Pantau - Pemerintah China menyerukan Iran untuk menjaga stabilitas nasional dan menyelesaikan perbedaan melalui dialog di tengah meningkatnya ketegangan dengan Amerika Serikat.
"China berharap Iran akan menjaga stabilitas nasional dan agar semua pihak akan menjunjung tinggi perdamaian, menahan diri, dan menyelesaikan perbedaan melalui dialog", ujar Juru Bicara Kementerian Luar Negeri China, Guo Jiakun, dalam konferensi pers di Beijing, Jumat, 23 Januari 2026.
Pernyataan ini muncul setelah Presiden Amerika Serikat, Donald Trump, menyatakan bahwa "kekuatan besar" sedang menuju ke Iran sebagai langkah antisipatif.
Trump mengatakan bahwa banyak kapal dan armada besar AS sedang bergerak ke wilayah tersebut.
"Kami memiliki banyak kapal yang menuju ke arah itu, untuk berjaga-jaga. Kami memiliki armada besar (yang menuju) ke arah itu, dan kita akan lihat apa yang terjadi", ujar Trump.
Peringatan Keras dari Trump Soal Nuklir dan Eksekusi Massa
Trump menegaskan bahwa Amerika Serikat sedang memantau Iran "dengan sangat cermat".
Ia memperingatkan Iran agar tidak melanjutkan program nuklirnya dan menyatakan bahwa pelanggaran terhadap larangan pengembangan senjata nuklir dapat memicu tindakan militer dari AS.
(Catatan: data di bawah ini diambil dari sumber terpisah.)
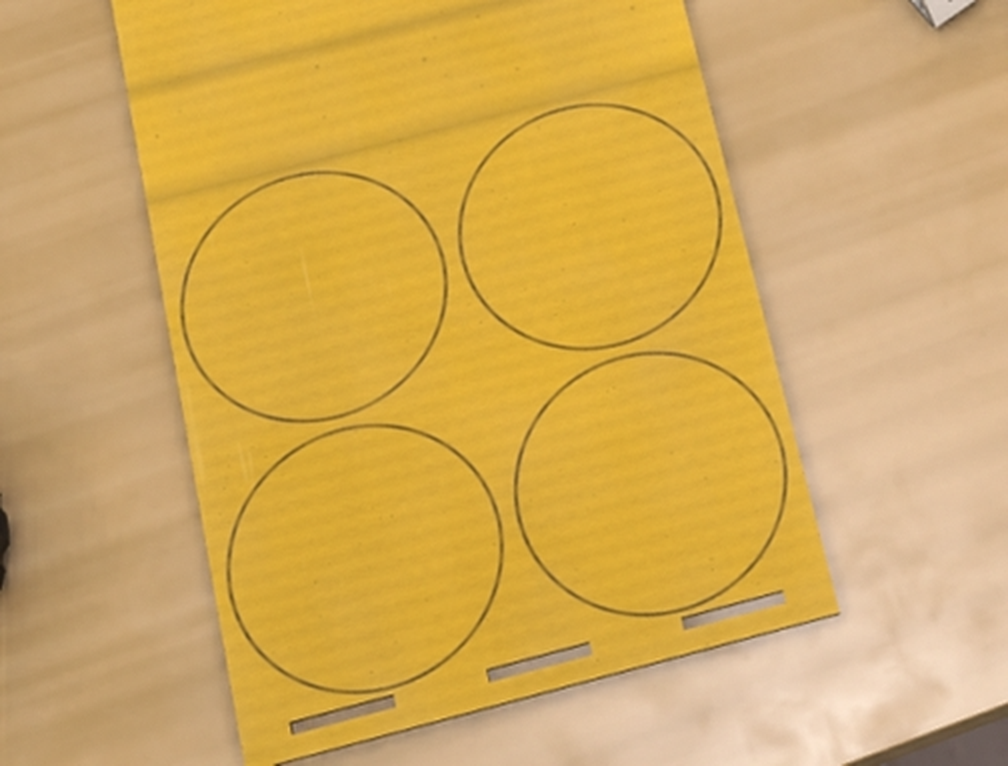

" Kami memiliki armada. Kami memiliki armada besar yang menuju ke arah itu, dan mungkin kami tidak perlu menggunakannya. Kita lihat perkembangannya", katanya.
Washington saat ini fokus memantau aktivitas program nuklir Iran serta keberadaan para pemimpin negara tersebut.
Trump juga mengklaim bahwa Iran membatalkan rencana eksekusi terhadap para pengunjuk rasa setelah dirinya menyampaikan peringatan militer.
“Mereka akan menggantung 837 orang pada Kamis,” ujar Trump. “Saya bilang kepada mereka, ‘Kalian tidak bisa melakukan itu’”.
Gelombang protes di Iran telah berlangsung sejak 28 Desember 2025, dipicu oleh memburuknya kondisi ekonomi, anjloknya nilai mata uang nasional, dan melonjaknya inflasi.
Demonstrasi telah menyebar ke berbagai kota dan memicu bentrokan dengan aparat keamanan.
Pejabat Iran menuduh Amerika Serikat dan Israel berada di balik aksi-aksi kekerasan yang dilakukan oleh kelompok yang mereka sebut sebagai “perusuh bersenjata”.